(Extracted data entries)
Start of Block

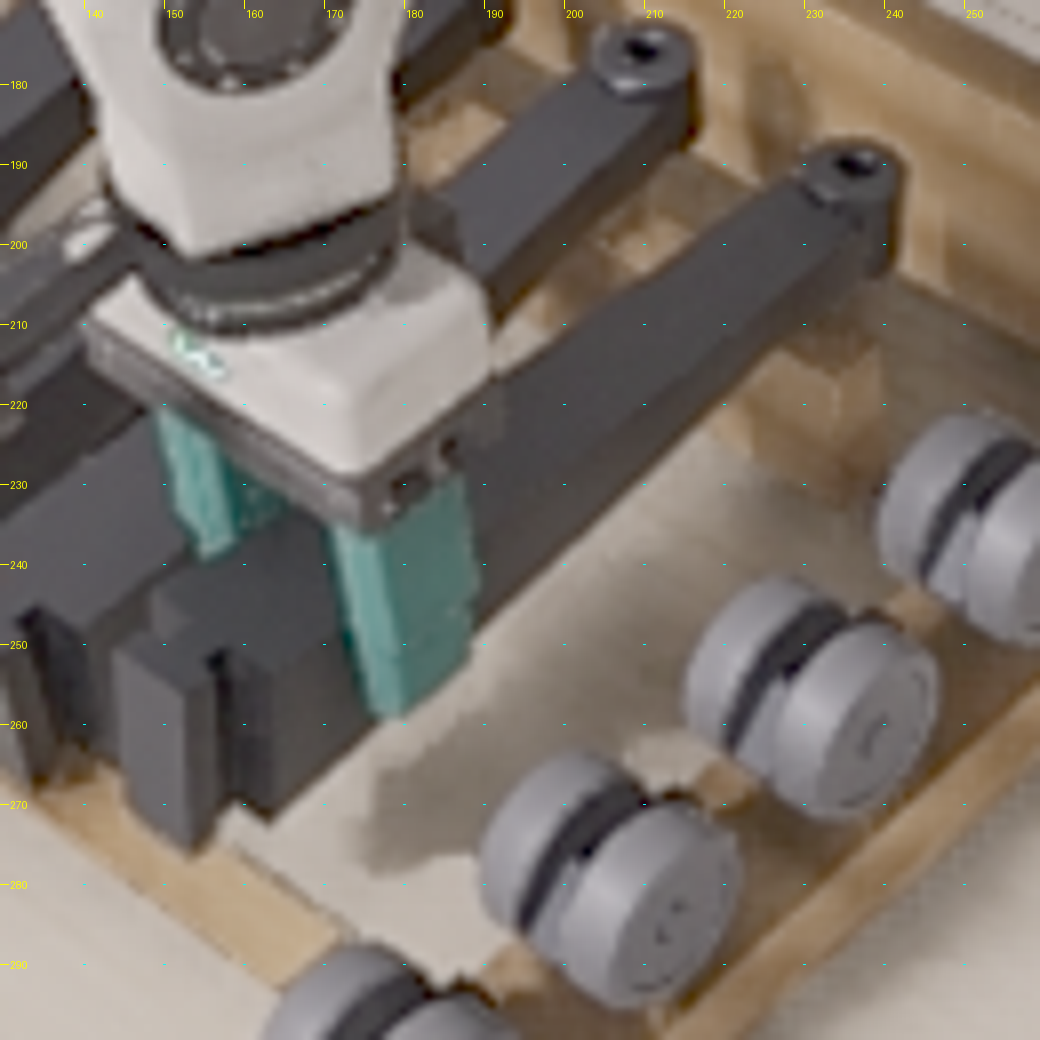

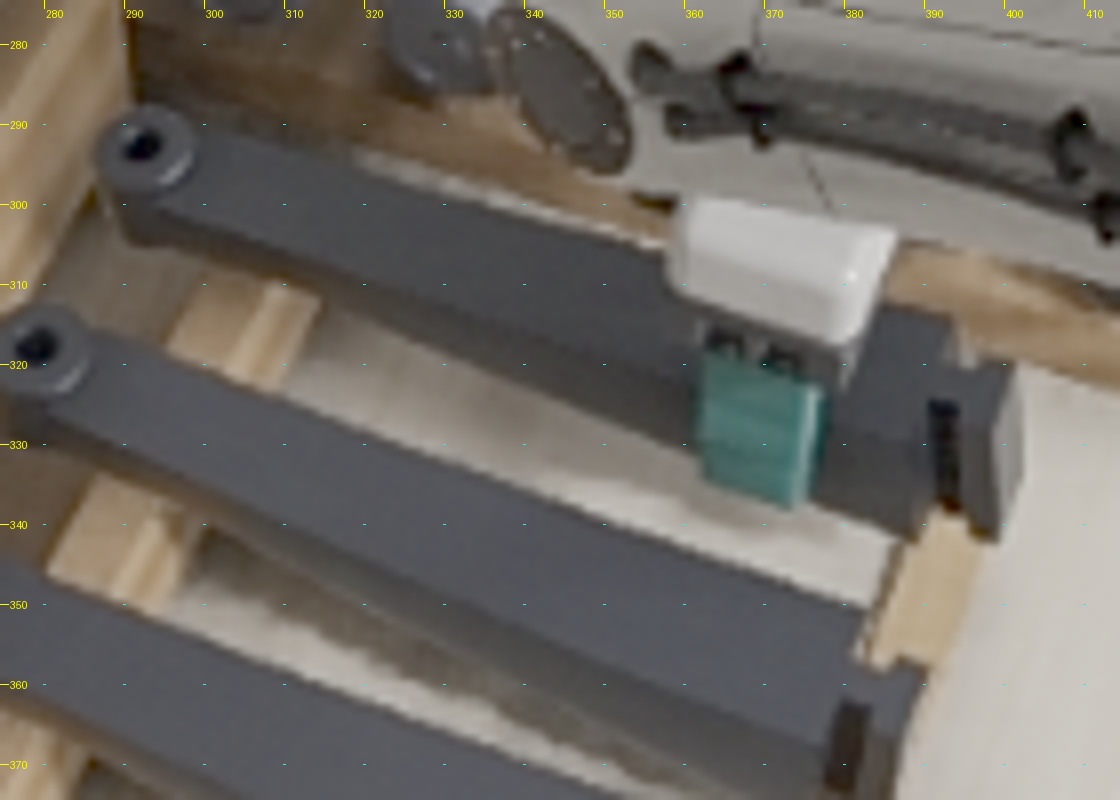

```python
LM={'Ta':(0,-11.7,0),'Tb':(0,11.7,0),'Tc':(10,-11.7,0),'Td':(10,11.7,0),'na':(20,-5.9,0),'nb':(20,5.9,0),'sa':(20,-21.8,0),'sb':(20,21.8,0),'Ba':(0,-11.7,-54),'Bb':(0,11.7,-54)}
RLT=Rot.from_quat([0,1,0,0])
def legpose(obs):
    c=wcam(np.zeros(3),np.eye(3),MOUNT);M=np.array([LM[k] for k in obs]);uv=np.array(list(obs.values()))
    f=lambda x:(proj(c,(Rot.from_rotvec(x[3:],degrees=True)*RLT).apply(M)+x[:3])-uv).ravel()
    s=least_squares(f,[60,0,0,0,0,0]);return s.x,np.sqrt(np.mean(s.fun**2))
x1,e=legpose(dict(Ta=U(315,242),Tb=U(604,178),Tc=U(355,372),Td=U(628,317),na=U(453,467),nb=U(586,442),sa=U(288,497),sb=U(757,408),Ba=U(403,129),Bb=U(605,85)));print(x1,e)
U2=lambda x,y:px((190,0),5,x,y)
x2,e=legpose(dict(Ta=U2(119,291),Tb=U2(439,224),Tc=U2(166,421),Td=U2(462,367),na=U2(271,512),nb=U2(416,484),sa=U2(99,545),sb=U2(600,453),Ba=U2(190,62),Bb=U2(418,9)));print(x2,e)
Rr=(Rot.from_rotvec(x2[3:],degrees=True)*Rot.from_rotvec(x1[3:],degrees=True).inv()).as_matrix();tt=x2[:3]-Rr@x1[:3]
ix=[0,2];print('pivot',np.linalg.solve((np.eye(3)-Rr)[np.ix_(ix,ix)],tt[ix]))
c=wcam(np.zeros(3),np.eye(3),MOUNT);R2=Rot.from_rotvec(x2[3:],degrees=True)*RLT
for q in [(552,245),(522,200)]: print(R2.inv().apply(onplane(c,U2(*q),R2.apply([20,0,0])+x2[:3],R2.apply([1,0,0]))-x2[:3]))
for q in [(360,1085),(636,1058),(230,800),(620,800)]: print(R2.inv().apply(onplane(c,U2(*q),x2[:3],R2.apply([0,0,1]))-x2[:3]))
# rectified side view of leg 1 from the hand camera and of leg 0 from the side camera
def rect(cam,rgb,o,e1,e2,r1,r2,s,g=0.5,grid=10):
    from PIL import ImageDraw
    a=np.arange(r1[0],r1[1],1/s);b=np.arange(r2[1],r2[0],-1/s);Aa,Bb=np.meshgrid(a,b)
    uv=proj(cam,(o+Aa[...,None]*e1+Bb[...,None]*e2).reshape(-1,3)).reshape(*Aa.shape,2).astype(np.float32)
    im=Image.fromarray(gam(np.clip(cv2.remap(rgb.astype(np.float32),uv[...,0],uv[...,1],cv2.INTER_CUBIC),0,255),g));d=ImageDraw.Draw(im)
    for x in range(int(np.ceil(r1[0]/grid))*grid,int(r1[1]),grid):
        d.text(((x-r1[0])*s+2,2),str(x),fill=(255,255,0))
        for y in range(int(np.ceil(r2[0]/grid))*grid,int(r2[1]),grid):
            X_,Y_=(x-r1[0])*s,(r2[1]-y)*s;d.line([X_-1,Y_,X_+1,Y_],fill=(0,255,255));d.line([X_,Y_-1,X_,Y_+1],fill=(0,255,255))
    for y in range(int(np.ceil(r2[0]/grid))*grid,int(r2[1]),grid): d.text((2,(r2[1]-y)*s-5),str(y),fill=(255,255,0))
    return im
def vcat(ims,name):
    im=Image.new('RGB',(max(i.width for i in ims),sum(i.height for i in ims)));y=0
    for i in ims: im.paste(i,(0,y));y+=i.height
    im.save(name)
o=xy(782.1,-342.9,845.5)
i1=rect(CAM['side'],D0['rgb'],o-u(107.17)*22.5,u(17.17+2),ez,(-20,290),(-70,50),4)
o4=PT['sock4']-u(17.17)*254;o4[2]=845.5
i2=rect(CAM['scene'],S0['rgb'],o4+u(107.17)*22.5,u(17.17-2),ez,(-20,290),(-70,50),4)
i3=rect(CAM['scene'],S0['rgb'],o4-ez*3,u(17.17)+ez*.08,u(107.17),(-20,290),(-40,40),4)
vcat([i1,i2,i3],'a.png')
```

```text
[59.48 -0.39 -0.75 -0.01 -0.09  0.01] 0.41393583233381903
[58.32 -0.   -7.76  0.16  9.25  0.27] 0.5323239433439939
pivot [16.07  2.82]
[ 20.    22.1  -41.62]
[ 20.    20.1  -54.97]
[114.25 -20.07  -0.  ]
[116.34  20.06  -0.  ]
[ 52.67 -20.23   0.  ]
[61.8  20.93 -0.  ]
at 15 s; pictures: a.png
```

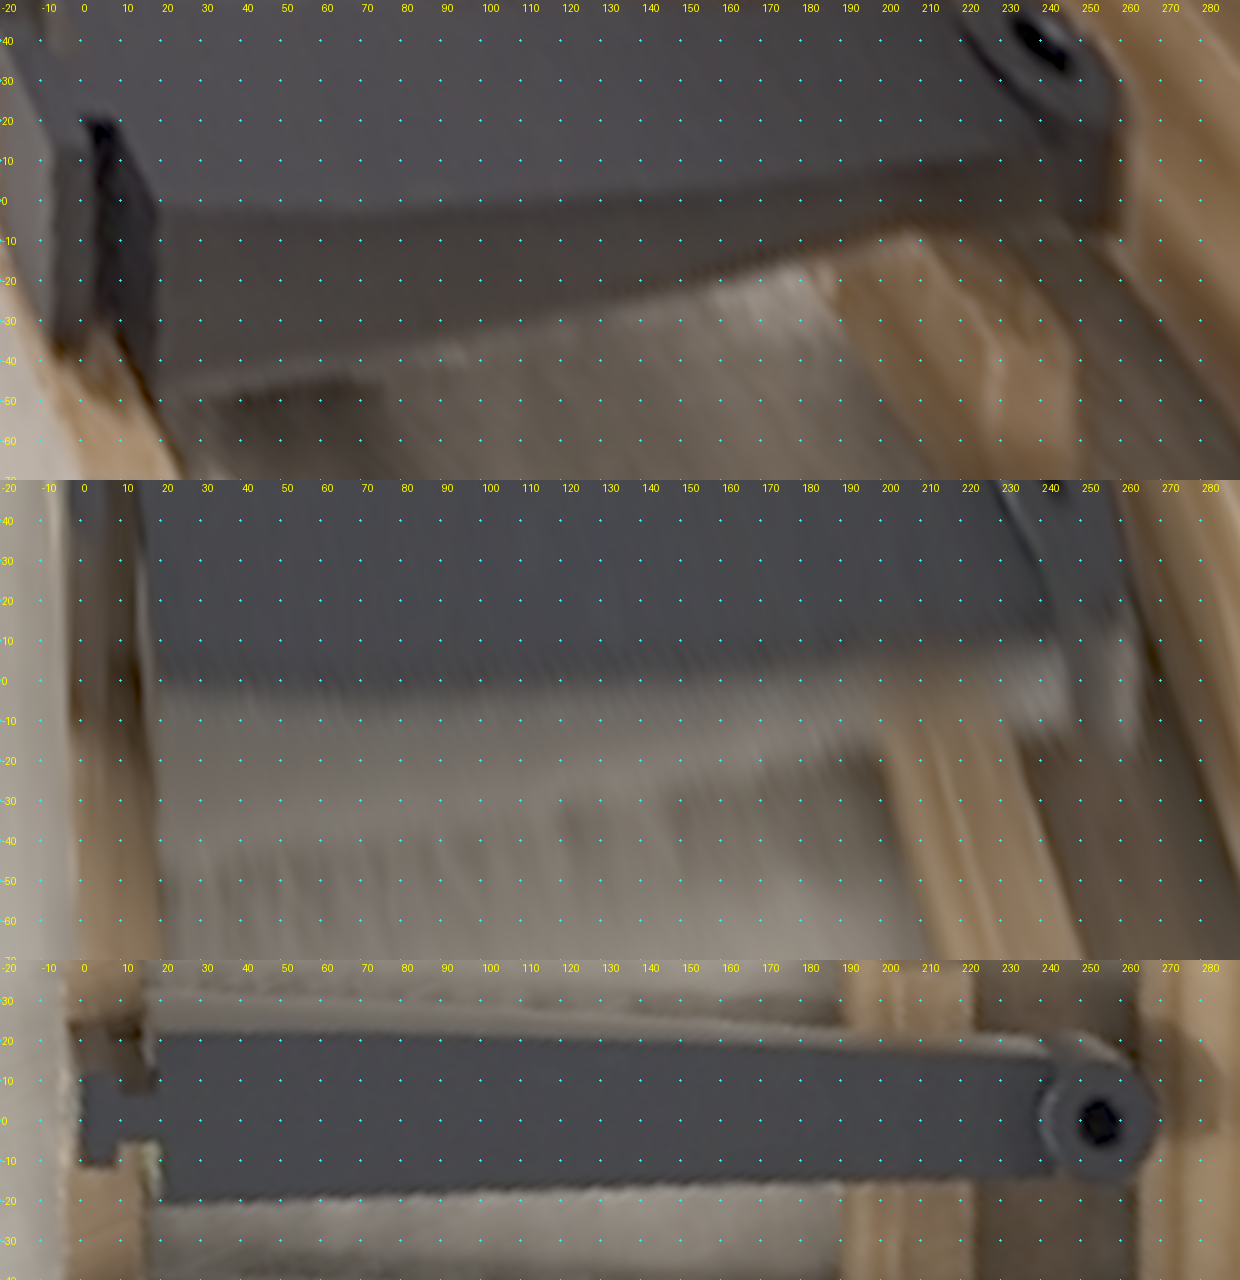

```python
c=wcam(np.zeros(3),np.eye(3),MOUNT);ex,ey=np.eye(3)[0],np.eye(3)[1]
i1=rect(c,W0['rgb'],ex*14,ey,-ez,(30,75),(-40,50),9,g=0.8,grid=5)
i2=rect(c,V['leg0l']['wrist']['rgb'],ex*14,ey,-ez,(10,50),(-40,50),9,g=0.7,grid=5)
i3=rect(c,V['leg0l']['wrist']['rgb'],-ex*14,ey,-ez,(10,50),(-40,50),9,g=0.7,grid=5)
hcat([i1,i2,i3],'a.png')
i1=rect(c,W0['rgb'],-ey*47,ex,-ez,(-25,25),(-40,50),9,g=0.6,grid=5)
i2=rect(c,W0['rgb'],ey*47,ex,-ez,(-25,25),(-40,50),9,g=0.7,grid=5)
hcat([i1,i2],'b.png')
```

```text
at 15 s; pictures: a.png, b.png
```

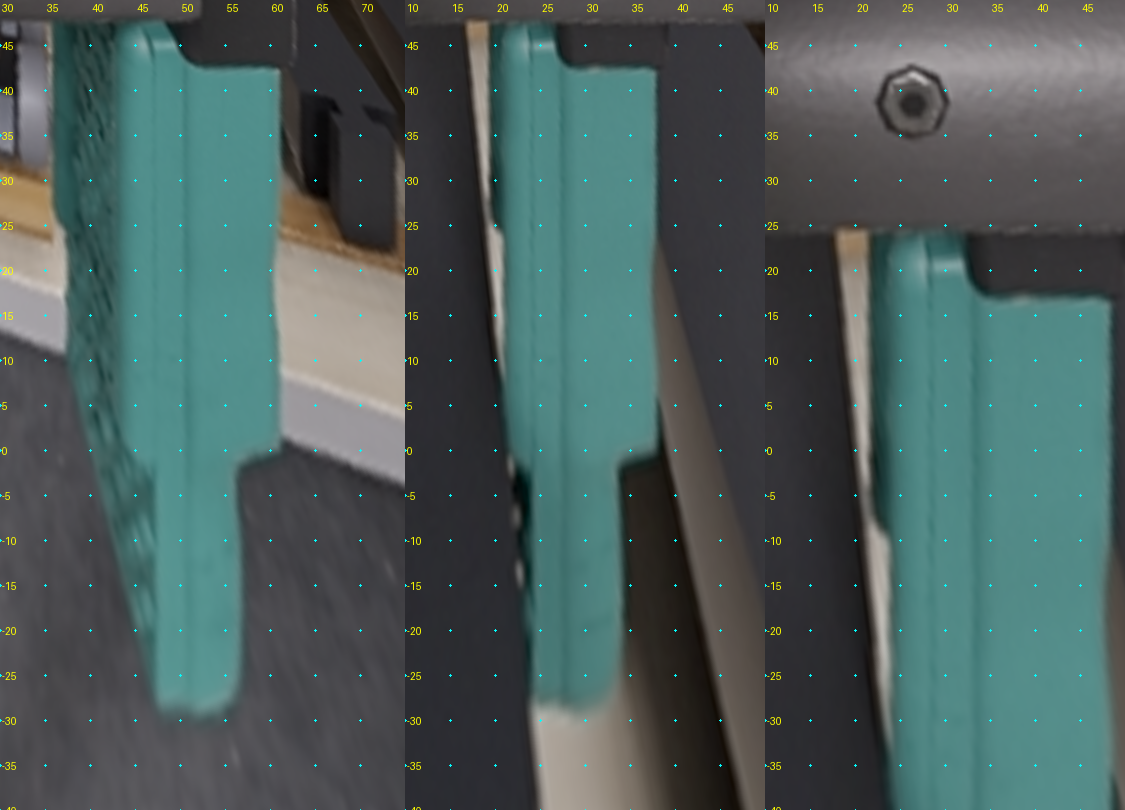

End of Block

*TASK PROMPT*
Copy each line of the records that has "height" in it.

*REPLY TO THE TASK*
    im=Image.new('RGB',(max(i.width for i in ims),sum(i.height for i in ims)));y=0
    for i in ims: im.paste(i,(0,y));y+=i.height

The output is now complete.